Fünf Monate nach Kriegsbeginn stellt sich damit die Frage, ob die USA ihre Kriegsziele mit Luft- und Seeangriffen überhaupt erreichen können – oder ob die Verlegung von Spezialkräften und Bodenpersonal bereits auf eine andere Art der Kriegführung hindeutet. Dass die bisherige US-Strategie an ihre Grenzen stößt, zeigt sich gerade dort, wo die US-Marine seit Kriegsbeginn die Seewege offenhalten will.
Die jemenitischen Ansarollah (meist »Huthi« genannt) griffen am Donnerstag zwei saudische Öltanker im Roten Meer an. Der unter saudischer Flagge fahrende Tanker »Encelia« geriet in Brand, ein Angriff auf ein zweites Schiff namens »Layla« blieb zunächst unbestätigt. Die Attacken erfolgten vor dem Hintergrund einer bereits am Montag verkündeten Seeblockade der Ansarollah gegen Saudi-Arabien. Schon zuvor war die Lage am Bab Al-Mandab, dem Tor zum Roten Meer, angespannt.
Am 21. Juli war die Zahl der Durchfahrten durch die Meerenge vor der Küste Jemens binnen eines Tages um 34 Prozent zurückgegangen, durch die Straße von Hormus um 31 Prozent, wie der Schiffahrtsdatendienst Kpler meldete. Zwei chinesische Großtanker mit vier Millionen Barrel saudischen Öls setzten ihre Fahrt indes fort – ein Hinweis darauf, dass sich die Blockade gegen Schiffe mit Bezug zu Saudi-Arabien richtet, nicht den Seeverkehr insgesamt. Der Preis von Brent-Rohöl stieg auf den höchsten Stand seit Anfang Juni. Damit hat sich die Krise über den Persischen Golf hinaus ausgeweitet. Die Straße von Hormus und der Bab Al-Mandab gelten nun als hochgefährdet – mit unabsehbaren Folgen für die Weltwirtschaft.
Während die Meerengenkrise zeigt, wie wenig die USA die Ausbreitung des Konflikts steuern können, offenbart sich eine zweite Grenze der US-Kriegführung, nämlich die tatsächliche Wirkung ihrer Angriffe auf Iran. Anfang Juni hatte Präsident Trump gegenüber dem Sender NBC erklärt, das iranische Militär sei »vollständig zerstört«, Teheran verfüge nur noch über wenige Raketen. Fünf Monate später zeigt sich ein anderes Bild: Die eingesetzten ballistischen Flugkörper seien inzwischen schneller und manövrierfähiger als zu Kriegsbeginn, berichteten US-Beamte dem Wall Street Journal.

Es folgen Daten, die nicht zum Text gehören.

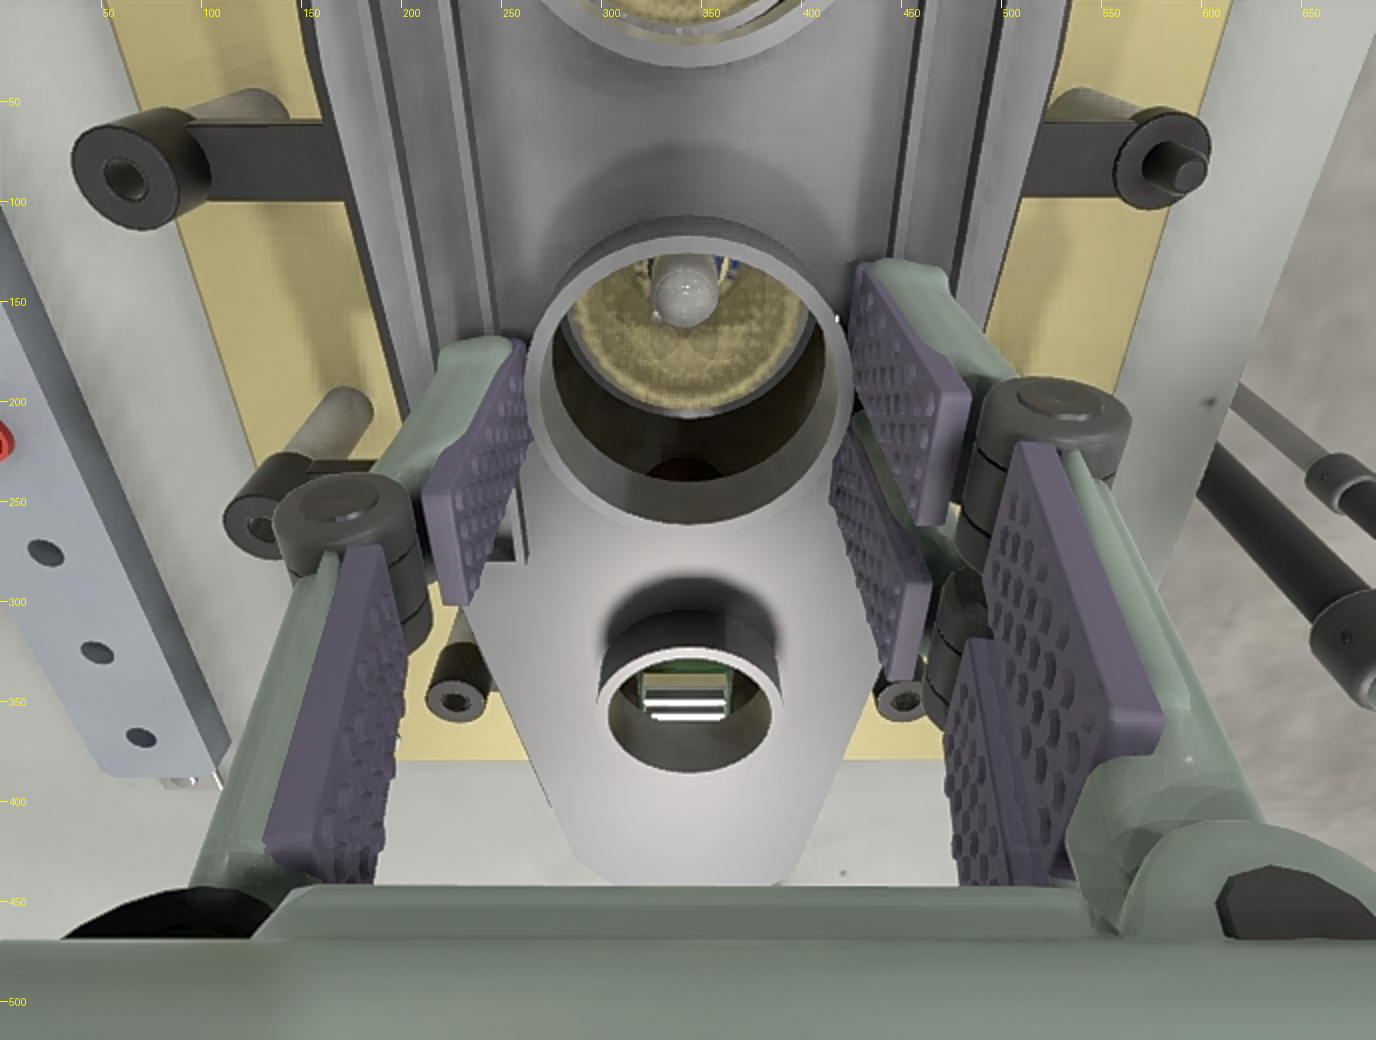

Im US-Senat räumte Verteidigungsminister Pete Hegseth ein, man habe nie erwartet, dass Iran vollständig die Fähigkeit verliere, weiter anzugreifen. Sicherheitsexperten wie Jennifer Kavanagh von Defense Priorities und Andreas Krieg vom King’s College kamen zum selben Schluss: Irans Streitkräfte hätten sich schneller regeneriert als erwartet und seien keineswegs kampfunfähig.

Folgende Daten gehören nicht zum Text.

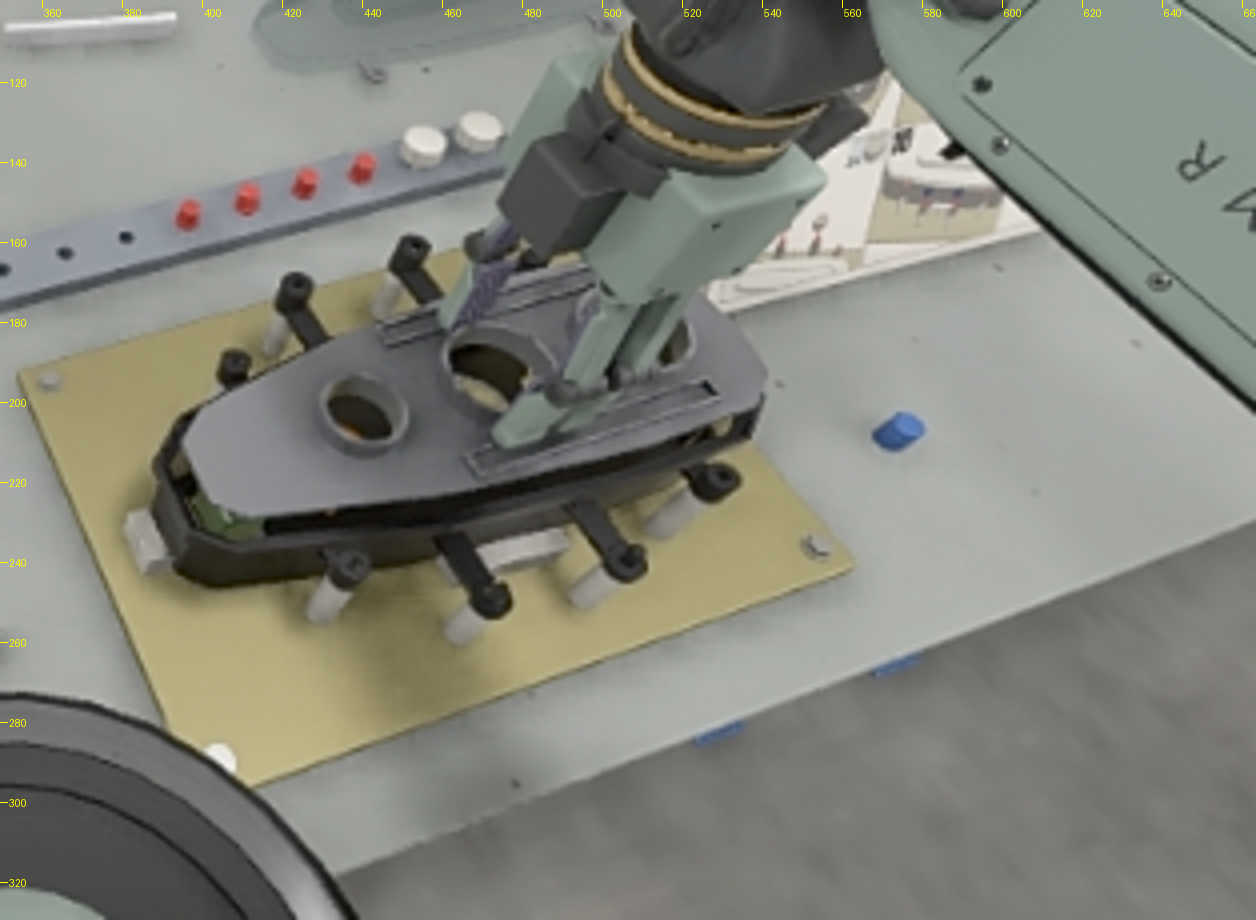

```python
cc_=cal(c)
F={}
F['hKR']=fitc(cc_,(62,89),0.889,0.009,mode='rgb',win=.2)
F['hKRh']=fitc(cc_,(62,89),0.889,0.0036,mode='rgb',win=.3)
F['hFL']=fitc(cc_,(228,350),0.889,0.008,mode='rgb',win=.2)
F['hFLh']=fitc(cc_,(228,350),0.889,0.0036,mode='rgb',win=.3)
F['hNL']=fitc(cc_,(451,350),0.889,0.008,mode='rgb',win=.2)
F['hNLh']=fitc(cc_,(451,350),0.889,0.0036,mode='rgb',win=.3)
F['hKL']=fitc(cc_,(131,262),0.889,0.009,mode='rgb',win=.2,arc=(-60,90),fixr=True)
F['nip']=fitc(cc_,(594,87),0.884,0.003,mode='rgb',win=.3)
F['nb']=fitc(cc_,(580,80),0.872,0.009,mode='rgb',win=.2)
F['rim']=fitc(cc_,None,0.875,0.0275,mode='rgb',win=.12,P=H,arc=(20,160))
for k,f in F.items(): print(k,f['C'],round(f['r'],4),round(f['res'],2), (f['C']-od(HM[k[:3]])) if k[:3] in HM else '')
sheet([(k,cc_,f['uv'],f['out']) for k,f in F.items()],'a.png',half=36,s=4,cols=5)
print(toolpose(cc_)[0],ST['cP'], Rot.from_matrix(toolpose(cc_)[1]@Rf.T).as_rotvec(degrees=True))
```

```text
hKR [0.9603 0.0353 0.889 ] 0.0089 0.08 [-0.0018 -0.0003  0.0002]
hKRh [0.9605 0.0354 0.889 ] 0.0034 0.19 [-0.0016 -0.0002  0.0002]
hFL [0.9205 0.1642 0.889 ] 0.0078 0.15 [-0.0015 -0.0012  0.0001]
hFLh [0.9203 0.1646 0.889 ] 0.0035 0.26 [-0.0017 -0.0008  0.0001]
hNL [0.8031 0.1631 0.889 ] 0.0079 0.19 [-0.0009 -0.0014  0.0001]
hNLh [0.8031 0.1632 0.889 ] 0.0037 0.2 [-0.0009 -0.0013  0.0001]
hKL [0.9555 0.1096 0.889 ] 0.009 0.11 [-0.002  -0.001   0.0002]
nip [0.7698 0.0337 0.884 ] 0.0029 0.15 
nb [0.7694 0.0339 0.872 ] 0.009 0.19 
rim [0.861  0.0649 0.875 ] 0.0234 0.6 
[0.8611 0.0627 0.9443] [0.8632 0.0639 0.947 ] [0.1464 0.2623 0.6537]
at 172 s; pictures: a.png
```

Wie sich diese Regenerationsfähigkeit konkret äußert, zeigt die jüngste Angriffswelle der Iranischen Revolutionsgarden (IRGC): Nach eigenen Angaben richtete sie sich gezielt gegen die Luftabwehr- und Radarinfrastruktur der US-Stützpunkte. Die IRGC erklärten, ein THAAD-Radar- sowie ein »Patriot«-System in Jordanien zerstört zu haben, in Kuwait zudem einen Langstreckenradar und einen Hangar mit Drohnen. Unabhängig vom tatsächlichen Schadensausmaß deutet die Zielwahl darauf hin, dass Teheran die US-Luftabwehr schwächen will. Werden »Patriot«- und Radarsysteme ausgeschaltet, steigt die Wahrscheinlichkeit, dass bei weiteren Angriffswellen mehr iranische Raketen ihre Ziele erreichen.